Saturday, November 3, 2007

In Pakistan, Musharaff declares emergency

The fragility of political institutions in Pakistan were exposed Saturday when the army-backed government of President Pervez Musharraf declared a state of emergency, according to this report in USA Today.

Musharraf has declared the emergency ahead of a decision of the Supreme Court in Pakistan to a petition challenging his re-election as President, while keeping the post of chief-of-army staff.
The decision was expected to go against him.

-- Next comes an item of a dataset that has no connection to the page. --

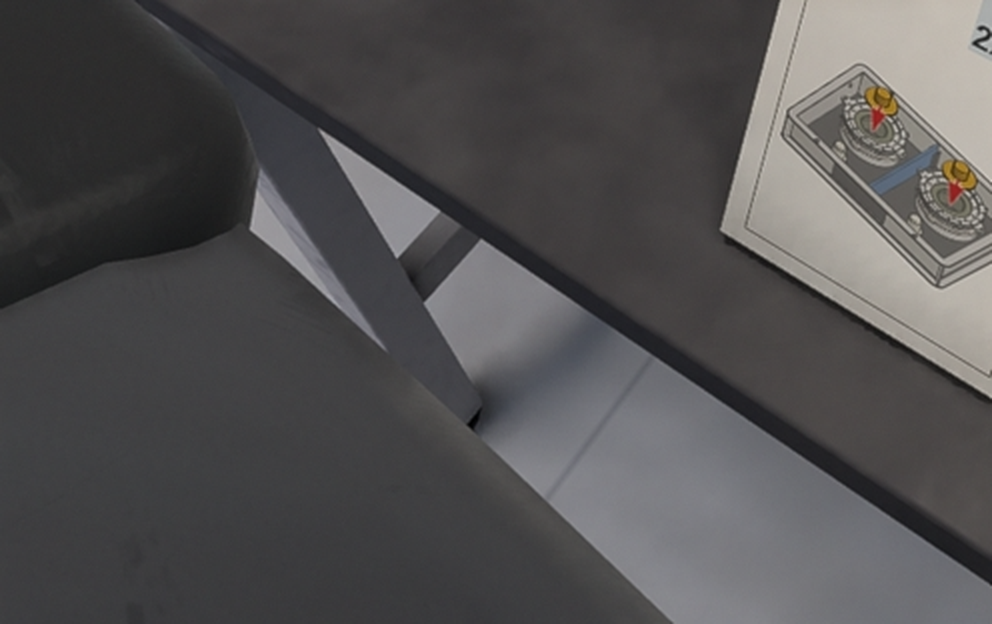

Under President’s rule, the Supreme Court and most of the opposition will no doubt be placed under curbs, thus proving the fragility of Pakistan’s political institutions in the face of an army that will not cede control.

Earlier the US, in a bid to keep Musharraf in power, tried to broker a deal with a former prime minister Benazir Bhutto. The former prime minister, who had returned to Pakistan to a tumultuous public welcome, is back in Dubai, probably apprehending the new state of emergency.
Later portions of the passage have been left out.